When a client requests an extended going concern assessment, it cannot simply be delegated to junior audit staff. It requires the time and attention of experienced managers and partners who can critically challenge management's assumptions about long-term inflation, market demand, and supply chain resilience. Because these senior resources are already stretched thin, firms must be highly strategic about how they allocate their time.
How Firms Are Adapting
To cope with the dual pressures of complex audit demands and resource scarcity, forward-thinking UK firms are adopting several strategies:
- Targeted Upskilling: Firms are investing heavily in training their mid-level staff not just in standard audit methodology, but in advanced commercial awareness and forecasting analysis, empowering them to better support partners on going concern work.
- Leveraging Technology: Advanced data analytics and AI-driven forecasting tools are being deployed to stress-test management's models more efficiently, reducing the manual hours required to validate extended cash flow projections.
- Client Triage: Perhaps most importantly, firms are becoming more selective. If a client has poor internal forecasting capabilities and demands an extended going concern sign-off to satisfy a lender, audit firms are increasingly willing to walk away rather than absorb the disproportionate risk and resource drain.
Strategic Framework for Going Concern Requests
To help audit teams standardize their response to these high-risk scenarios, firms should implement a clear triage framework. The table below outlines the differences in approach between standard statutory requirements and third-party driven extension requests.

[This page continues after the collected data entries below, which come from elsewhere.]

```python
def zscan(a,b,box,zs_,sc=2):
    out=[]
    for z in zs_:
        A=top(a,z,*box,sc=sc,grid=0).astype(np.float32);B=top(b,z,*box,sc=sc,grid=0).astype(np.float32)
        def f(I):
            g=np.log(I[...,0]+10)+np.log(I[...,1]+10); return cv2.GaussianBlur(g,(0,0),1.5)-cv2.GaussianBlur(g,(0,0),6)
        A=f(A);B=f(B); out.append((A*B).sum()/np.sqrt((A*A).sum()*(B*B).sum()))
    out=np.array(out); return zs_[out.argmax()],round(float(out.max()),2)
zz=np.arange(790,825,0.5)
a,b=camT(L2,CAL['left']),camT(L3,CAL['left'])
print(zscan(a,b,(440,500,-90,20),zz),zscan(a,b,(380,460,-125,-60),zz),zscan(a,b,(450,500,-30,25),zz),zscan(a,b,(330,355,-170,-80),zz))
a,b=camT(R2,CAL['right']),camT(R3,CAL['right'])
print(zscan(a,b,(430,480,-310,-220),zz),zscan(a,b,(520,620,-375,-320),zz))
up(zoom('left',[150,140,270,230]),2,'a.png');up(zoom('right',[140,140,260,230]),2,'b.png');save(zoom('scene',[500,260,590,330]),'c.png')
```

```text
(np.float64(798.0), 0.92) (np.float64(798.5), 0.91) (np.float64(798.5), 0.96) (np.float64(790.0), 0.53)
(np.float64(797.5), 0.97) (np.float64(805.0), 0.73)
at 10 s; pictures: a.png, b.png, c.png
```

| Scenario | Auditor's Primary Obligation | Liability Risk Level | Recommended Firm Action |
|---|---|---|---|
| Standard 12-Month Assessment (ISA UK 570 minimum) | Assess management's conclusion on going concern for 12 months from approval. | Standard (Statutory duty to shareholders as a body). | Proceed with standard audit methodology; ensure standard Bannerman wording is in place. |
| Management-Driven Extension (e.g., 15 months due to internal planning cycle) | Evaluate the longer period as presented by management in their statutory accounts. | Moderate (Increased complexity in forecasting, but duty remains to shareholders). | Document that the extension was management's choice for statutory reporting purposes; allocate senior resources for complex forecasting. |
| Third-Party Driven Extension (e.g., Bank demands 18-month sign-off for loan) | None to the third party. Statutory duty remains solely to shareholders. | High (Severe risk of assuming unintended duty of care to the lender). | Explicitly refuse to address the third party. Ensure engagement letter clearly defines statutory limits. Advise client that separate assurance engagements (e.g., reporting accountant roles) require separate contracts. |
As we move deeper into an era characterized by both economic fragility and intense regulatory scrutiny, the pressure on UK auditors will only intensify. The demand for extended going concern assessments is a symptom of a broader market anxiety, where lenders seek to transfer their commercial risk onto the shoulders of the audit profession.
Audit partners must stand firm. By combining a rigorous, legally defensive approach to engagement terms with smart resource allocation to combat the skills gap, firms can protect their liability while continuing to deliver robust, high-quality statutory audits. In the current climate, knowing when to say "no" to a client's seemingly simple request is just as important as the audit work itself.